車載LANと42V電源系の動向 ――高性能化,高機能化が求められる車載機器の開発
3.「カーエレ」は特殊な世界か?
民生機器と異なり,車載機器では制御している最中に故障が発生した場合,人命にかかわる事故の原因となる可能性があります.このため,車載機器では民生機器より高い10Fit注2/10ppm注3以下という目標値を掲げて製品を開発している場合があります.そして,不良が1個発生するたびに原因を特定して不良率をなくすことを求められるので,メーカは品質改善のための体制を確立する必要があります.
この要求に対応するため,半導体メーカでは製品に欠陥がない状態で出荷するように絶えず取り組んでいます.製造プロセスがムーアの法則に従い18ヵ月で2倍の回路規模を取り込めるように発展しているため,新製品を開発するときの故障回路検出用のテスト・プログラムの開発期間が飛躍的に増大してきています.最新の32ビット・マイコンを開発する場合には,回路規模が1,000万トランジスタを超えているため,テスト・パターンの開発には十分な時間をかける必要があります.そこで,EDAツールを活用して回路レベルで故障シミュレーションを実施し,人的作業のミスをなくして出荷できる体制を整備しています.

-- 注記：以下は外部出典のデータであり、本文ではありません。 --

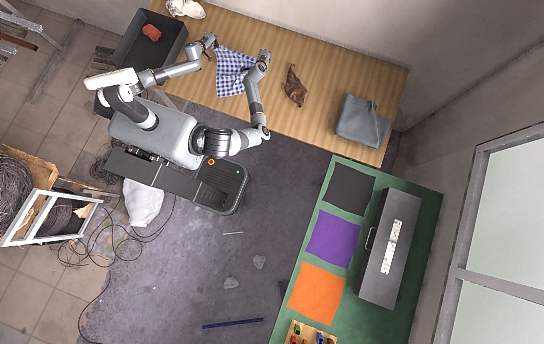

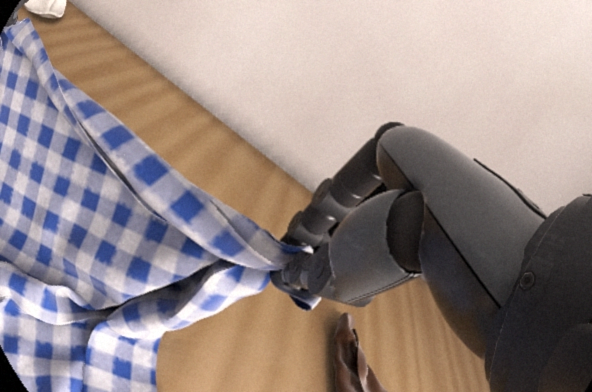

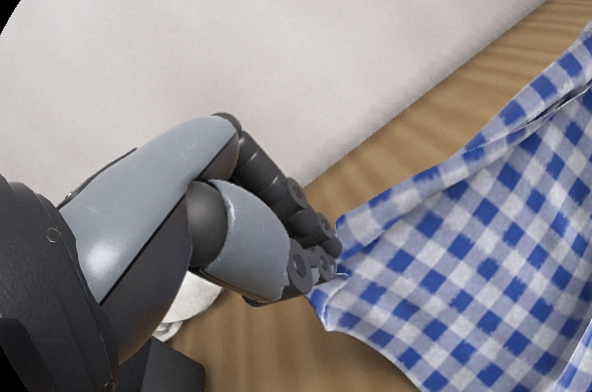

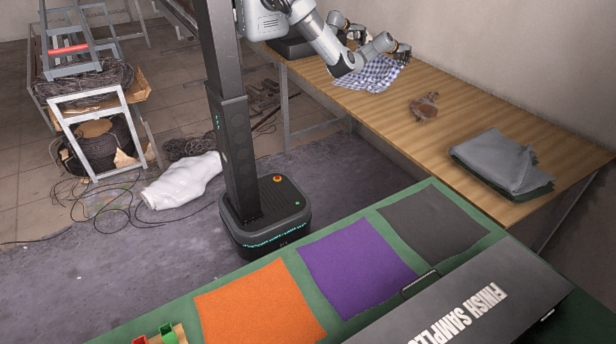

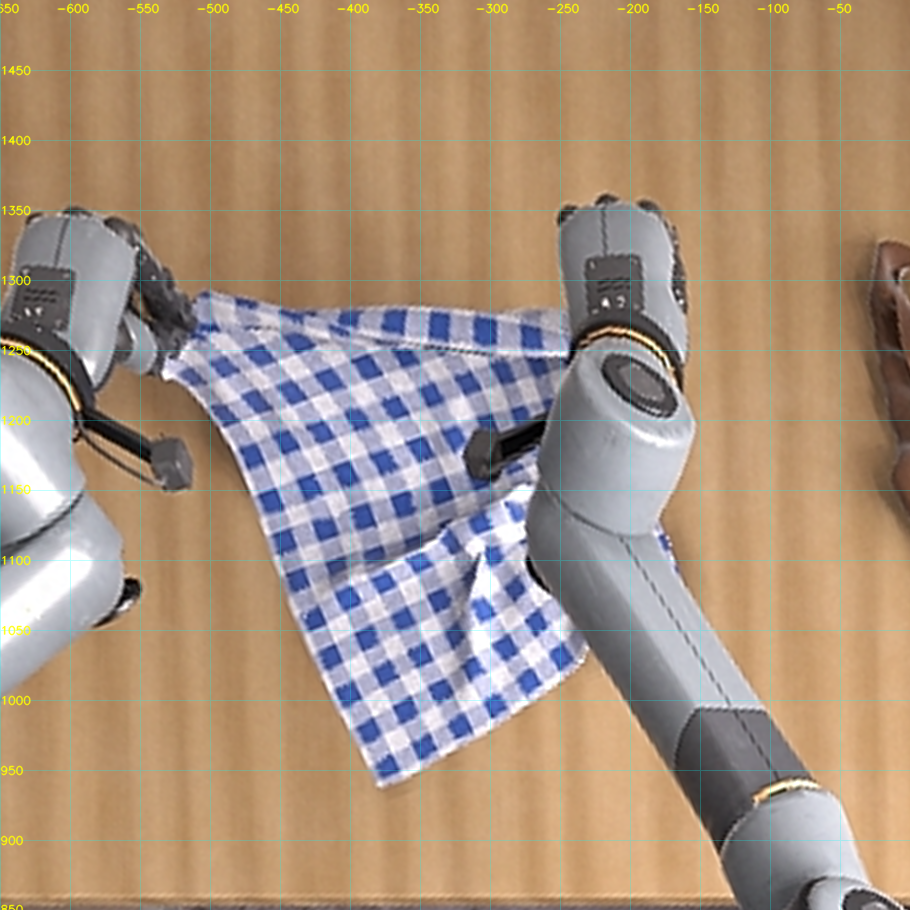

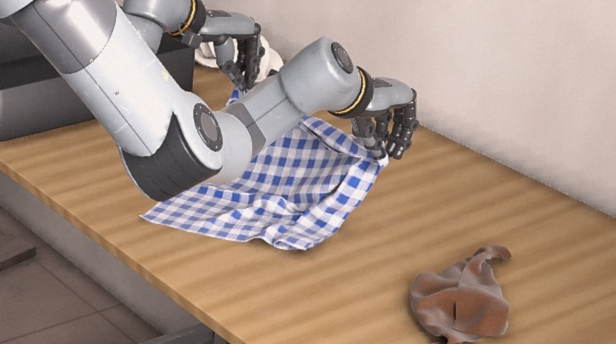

また,製品開発面では事故を防止するために,つねに安全な場所まで移動できるだけの最低限の動作注4 や,故障が発生した場合に乗員へ通知する機能などが車載機器に求められています.この要求に対応するため,通常の制御処理に比べて2倍以上の回路規模と回路性能,および検証作業が必要となります.また,自動車を販売した後で故障が起きた場合,まず故障原因が単発的なものなのか,類似する問題が発生するのかを分析しなくてはなりません.後者の場合,最悪,リコールとなることもあるため,自動車メーカだけでなく部品を供給する会社にも迅速に対応できる体制を整えることが求められます.
注2;Fit(failure in time)は初期故障・偶発故障期間の故障率を示す.1Fit(1×10-9)は,10億個出荷した場合,その使用期間中に1時間当たり1個の不良しか許さないことを示す.
注3;1ppm(part per million=1×10-6)は,100万個出荷時に1個の不良しか許さないことを示す.
注4;例えば,エンジンであれば安全な場所まで移動できる最低限の速度,ABSであればブレーキ制御は行えないがペダルを踏むとブレーキがかかり止まれることなど.